If you want to go to bed at night believing that your income stream is safe even in the hardest times, it will likely be hard for you to trust Energy Transfer. Enterprise's distribution history, by comparison, should have you sleeping well all night long.
There's another issue to consider when looking at an energy company, however, because the industry itself is starting to shift. The big move, which will likely be decades long, is from dirtier energy sources to cleaner ones. Energy Transfer is moving with the times, given it has a focus on both oil and natural gas, which is cleaner-burning than oil and coal. But you can get even further ahead of the clean energy curve and still collect a hefty yield from a midstream business.
That's where Enbridge and its 5.6% dividend yield comes in. For starters, Enbridge's dividend has been increased annually, in Canadian dollars, for three decades. That already puts it ahead of Energy Transfer (and Enterprise) on the dividend reliability front. But Enbridge has also made a concerted effort to include cleaner energy options in its portfolio of reliable cash-flow-generating assets. The biggest move of late was the acquisition of three regulated natural gas utilities. But there's also a small, but growing, division centered around renewable power assets like offshore wind farms.
If you want to own a business that is looking decades into the future as it grows, Enbridge will probably be more to your liking even though it has a lower yield.
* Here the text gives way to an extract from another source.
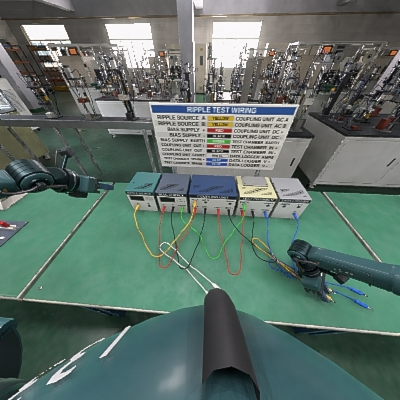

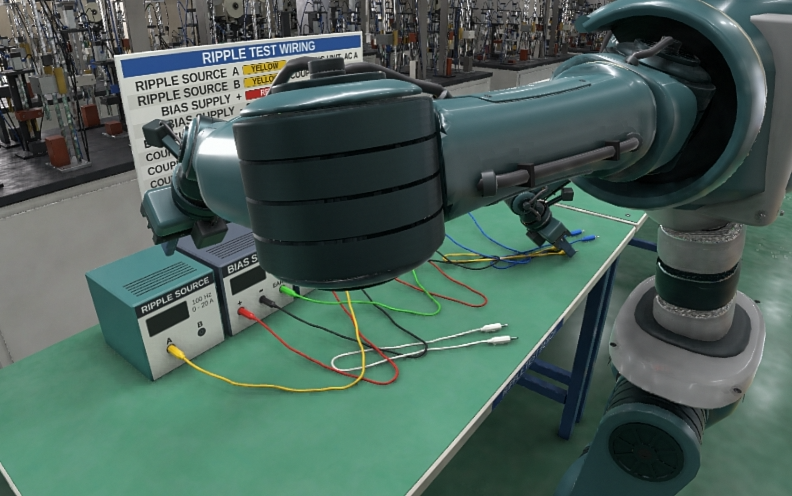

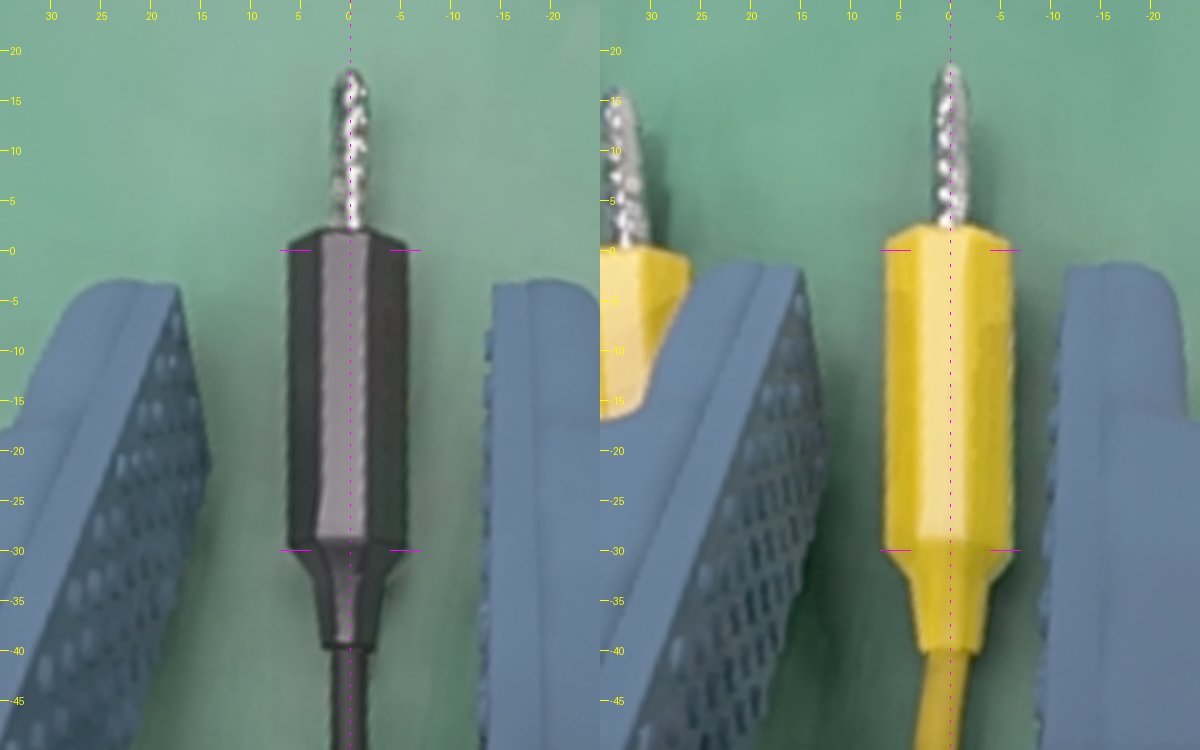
If you buy Energy Transfer you probably aren't committing some gross error from which you'll never recover. However, that doesn't mean it is the smartest investment choice you can make. Given the distribution history, conservative investors may want to step back on yield and buy more reliable Enterprise Products Partners. And if you want a clean energy hedge with your pipeline investment, then even more reliable dividend payer Enbridge is going to be the brightest option to consider despite its lower yield.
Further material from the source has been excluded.